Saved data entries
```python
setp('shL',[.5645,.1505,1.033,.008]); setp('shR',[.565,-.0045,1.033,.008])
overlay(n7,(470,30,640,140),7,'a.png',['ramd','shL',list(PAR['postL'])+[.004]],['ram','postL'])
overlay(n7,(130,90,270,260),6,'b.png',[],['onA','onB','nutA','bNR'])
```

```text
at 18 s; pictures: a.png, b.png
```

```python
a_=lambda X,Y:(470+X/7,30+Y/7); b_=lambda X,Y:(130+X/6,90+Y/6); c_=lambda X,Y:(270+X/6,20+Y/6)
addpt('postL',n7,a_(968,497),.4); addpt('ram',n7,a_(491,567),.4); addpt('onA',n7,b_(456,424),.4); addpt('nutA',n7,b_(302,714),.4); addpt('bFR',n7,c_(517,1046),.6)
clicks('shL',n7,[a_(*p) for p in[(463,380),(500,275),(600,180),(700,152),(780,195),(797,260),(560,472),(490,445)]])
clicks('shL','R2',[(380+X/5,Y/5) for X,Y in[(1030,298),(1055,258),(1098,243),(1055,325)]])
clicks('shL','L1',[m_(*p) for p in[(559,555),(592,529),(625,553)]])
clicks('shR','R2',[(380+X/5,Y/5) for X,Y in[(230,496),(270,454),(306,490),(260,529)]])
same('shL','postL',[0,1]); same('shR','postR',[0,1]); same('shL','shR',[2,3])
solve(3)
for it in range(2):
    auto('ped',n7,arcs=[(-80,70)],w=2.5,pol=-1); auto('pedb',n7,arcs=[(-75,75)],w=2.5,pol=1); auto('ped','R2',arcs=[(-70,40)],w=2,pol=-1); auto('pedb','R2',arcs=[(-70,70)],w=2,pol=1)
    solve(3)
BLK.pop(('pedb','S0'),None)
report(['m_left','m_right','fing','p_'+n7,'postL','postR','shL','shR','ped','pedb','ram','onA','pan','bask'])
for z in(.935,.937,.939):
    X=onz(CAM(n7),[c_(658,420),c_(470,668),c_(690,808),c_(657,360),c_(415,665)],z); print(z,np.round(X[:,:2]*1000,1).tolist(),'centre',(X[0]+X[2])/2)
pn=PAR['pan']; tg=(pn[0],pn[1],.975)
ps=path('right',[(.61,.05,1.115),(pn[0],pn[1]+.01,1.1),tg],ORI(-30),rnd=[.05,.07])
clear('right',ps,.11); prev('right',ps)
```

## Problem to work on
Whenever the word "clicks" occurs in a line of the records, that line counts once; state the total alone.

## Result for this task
4